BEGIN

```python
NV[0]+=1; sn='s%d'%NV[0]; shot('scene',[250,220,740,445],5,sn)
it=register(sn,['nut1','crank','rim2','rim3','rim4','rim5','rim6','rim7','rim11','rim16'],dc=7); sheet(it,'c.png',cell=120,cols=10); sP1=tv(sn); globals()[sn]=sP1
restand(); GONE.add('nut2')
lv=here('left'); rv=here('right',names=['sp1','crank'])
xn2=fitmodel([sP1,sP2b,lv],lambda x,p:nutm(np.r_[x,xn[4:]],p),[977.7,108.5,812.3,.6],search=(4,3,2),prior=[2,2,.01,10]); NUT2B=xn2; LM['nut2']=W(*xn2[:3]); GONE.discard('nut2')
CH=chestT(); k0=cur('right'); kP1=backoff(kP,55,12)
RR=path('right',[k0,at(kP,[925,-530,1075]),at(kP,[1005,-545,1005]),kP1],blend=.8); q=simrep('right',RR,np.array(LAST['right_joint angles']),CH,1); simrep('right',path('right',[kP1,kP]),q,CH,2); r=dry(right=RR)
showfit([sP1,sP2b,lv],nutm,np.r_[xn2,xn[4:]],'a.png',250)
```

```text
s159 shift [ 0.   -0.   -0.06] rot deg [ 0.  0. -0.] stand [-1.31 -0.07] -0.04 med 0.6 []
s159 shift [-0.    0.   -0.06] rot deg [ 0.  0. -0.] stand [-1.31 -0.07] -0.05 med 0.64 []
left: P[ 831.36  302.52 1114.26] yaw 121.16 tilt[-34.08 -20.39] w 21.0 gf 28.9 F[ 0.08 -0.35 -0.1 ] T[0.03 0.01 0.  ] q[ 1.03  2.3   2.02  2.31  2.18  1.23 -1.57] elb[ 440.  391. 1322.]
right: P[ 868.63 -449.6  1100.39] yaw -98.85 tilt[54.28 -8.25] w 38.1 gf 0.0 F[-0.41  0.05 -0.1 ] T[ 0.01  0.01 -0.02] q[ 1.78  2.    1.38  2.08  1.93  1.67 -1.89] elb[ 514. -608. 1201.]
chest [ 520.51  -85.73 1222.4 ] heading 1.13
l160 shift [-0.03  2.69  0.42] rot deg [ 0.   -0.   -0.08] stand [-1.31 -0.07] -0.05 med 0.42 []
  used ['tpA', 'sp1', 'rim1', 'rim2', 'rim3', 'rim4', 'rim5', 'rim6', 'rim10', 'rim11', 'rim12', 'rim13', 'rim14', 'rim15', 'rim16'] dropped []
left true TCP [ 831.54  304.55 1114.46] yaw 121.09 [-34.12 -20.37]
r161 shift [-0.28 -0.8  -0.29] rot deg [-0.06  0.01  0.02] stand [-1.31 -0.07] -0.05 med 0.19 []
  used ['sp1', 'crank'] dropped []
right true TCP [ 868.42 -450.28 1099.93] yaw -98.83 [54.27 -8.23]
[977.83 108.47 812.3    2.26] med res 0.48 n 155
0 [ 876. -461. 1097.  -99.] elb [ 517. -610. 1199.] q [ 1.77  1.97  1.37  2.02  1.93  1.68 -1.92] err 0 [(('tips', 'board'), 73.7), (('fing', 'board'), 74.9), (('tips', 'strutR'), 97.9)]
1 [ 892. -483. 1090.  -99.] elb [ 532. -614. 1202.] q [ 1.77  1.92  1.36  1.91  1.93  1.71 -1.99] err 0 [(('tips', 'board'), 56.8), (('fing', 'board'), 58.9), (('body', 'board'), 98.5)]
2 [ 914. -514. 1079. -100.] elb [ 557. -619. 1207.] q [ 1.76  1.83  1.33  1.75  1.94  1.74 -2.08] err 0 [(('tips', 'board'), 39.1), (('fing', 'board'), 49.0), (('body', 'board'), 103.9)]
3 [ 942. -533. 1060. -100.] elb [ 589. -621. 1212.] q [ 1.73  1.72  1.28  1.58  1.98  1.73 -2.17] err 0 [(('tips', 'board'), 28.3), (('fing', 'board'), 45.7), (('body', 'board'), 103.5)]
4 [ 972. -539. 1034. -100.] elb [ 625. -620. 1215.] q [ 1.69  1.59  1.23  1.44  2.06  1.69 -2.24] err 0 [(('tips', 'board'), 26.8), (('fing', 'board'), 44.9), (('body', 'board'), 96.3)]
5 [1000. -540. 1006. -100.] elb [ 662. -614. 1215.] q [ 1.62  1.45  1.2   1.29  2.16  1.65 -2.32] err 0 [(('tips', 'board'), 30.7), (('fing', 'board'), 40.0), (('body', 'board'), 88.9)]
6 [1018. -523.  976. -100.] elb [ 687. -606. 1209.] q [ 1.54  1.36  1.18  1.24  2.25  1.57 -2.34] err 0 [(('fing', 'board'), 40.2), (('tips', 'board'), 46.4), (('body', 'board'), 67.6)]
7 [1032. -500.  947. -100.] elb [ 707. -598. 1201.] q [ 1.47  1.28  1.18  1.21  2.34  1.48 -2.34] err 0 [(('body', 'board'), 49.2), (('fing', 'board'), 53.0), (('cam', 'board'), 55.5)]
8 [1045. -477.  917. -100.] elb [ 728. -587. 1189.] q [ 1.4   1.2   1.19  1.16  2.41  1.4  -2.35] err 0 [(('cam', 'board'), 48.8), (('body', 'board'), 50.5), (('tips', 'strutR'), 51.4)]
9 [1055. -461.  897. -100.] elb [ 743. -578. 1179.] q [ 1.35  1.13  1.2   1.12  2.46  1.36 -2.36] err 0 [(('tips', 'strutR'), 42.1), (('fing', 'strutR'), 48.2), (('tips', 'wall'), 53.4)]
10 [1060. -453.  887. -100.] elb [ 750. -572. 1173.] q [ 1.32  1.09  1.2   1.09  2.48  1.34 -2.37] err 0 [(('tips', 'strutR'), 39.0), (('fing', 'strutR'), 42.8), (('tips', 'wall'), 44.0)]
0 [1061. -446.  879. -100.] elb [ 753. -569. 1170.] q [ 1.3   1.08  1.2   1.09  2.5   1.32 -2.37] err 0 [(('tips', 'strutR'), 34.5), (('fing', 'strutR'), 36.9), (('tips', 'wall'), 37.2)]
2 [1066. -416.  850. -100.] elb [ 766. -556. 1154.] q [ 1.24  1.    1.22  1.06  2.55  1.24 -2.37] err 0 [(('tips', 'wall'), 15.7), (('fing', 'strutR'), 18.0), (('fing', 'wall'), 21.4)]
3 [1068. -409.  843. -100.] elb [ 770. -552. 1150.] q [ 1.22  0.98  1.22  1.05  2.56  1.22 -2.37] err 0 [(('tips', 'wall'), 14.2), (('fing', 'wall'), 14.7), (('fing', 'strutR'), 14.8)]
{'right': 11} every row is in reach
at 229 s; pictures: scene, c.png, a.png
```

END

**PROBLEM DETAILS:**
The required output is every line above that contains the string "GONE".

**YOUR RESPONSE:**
restand(); GONE.add('nut2')
xn2=fitmodel([sP1,sP2b,lv],lambda x,p:nutm(np.r_[x,xn[4:]],p),[977.7,108.5,812.3,.6],search=(4,3,2),prior=[2,2,.01,10]); NUT2B=xn2; LM['nut2']=W(*xn2[:3]); GONE.discard('nut2')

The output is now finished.